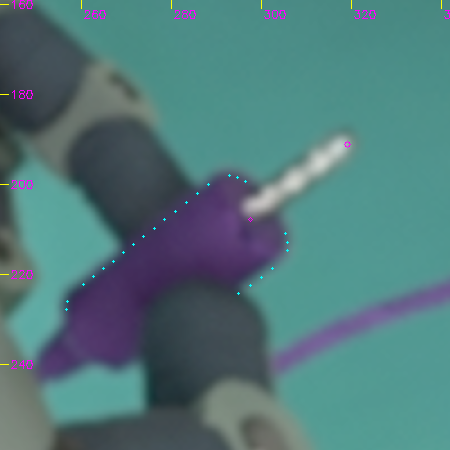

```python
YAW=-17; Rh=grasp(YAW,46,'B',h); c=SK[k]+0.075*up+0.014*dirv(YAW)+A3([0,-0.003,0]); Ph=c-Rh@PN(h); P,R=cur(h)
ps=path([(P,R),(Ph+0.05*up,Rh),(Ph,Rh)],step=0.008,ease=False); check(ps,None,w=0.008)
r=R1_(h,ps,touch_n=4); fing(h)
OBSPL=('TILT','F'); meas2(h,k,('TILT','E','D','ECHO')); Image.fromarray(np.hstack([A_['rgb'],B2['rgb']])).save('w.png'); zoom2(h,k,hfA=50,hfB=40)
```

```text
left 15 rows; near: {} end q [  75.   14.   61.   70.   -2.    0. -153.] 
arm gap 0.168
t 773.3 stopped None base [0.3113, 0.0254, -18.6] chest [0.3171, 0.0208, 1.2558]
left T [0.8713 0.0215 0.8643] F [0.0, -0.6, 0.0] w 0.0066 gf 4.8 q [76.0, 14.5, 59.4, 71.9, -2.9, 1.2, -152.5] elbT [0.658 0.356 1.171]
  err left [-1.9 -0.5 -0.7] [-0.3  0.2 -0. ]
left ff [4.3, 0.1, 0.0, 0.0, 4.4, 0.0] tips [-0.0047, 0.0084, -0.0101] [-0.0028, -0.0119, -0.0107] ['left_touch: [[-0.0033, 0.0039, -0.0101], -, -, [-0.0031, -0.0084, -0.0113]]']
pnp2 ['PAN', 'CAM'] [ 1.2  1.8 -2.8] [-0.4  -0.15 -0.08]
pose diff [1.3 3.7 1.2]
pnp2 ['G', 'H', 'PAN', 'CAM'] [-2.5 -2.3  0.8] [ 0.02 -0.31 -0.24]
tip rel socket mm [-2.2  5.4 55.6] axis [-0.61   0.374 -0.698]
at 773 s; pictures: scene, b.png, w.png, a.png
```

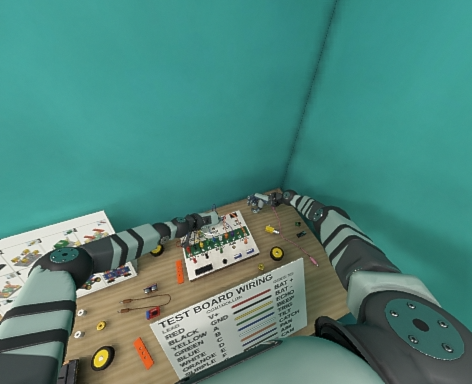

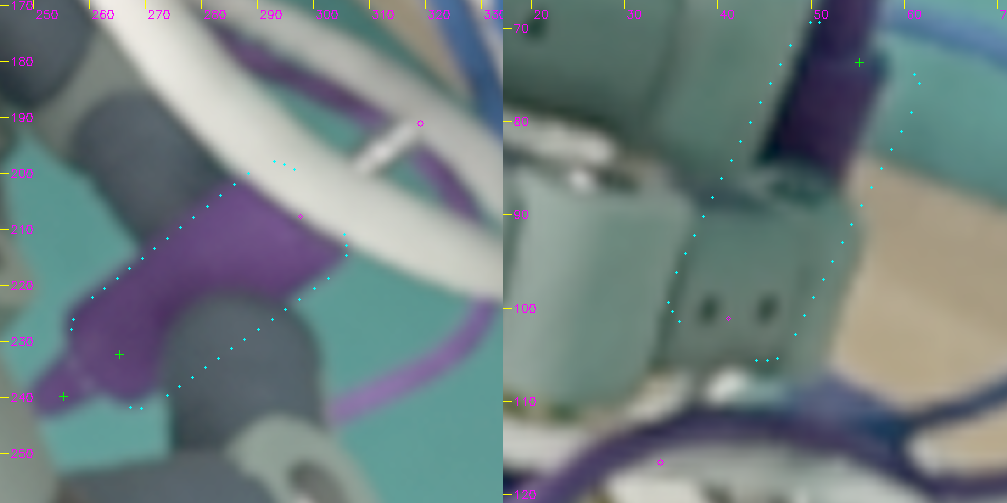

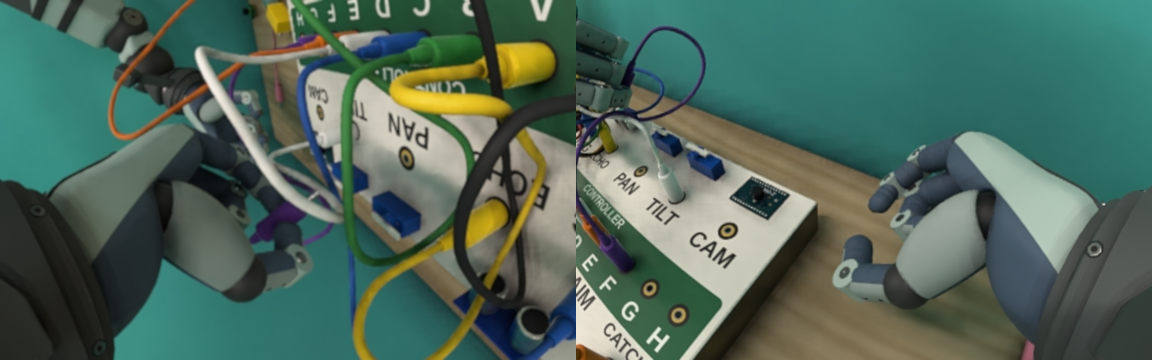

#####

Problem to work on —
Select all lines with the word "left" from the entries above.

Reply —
left 15 rows; near: {} end q [  75.   14.   61.   70.   -2.    0. -153.] 
left T [0.8713 0.0215 0.8643] F [0.0, -0.6, 0.0] w 0.0066 gf 4.8 q [76.0, 14.5, 59.4, 71.9, -2.9, 1.2, -152.5] elbT [0.658 0.356 1.171]
  err left [-1.9 -0.5 -0.7] [-0.3  0.2 -0. ]
left ff [4.3, 0.1, 0.0, 0.0, 4.4, 0.0] tips [-0.0047, 0.0084, -0.0101] [-0.0028, -0.0119, -0.0107] ['left_touch: [[-0.0033, 0.0039, -0.0101], -, -, [-0.0031, -0.0084, -0.0113]]']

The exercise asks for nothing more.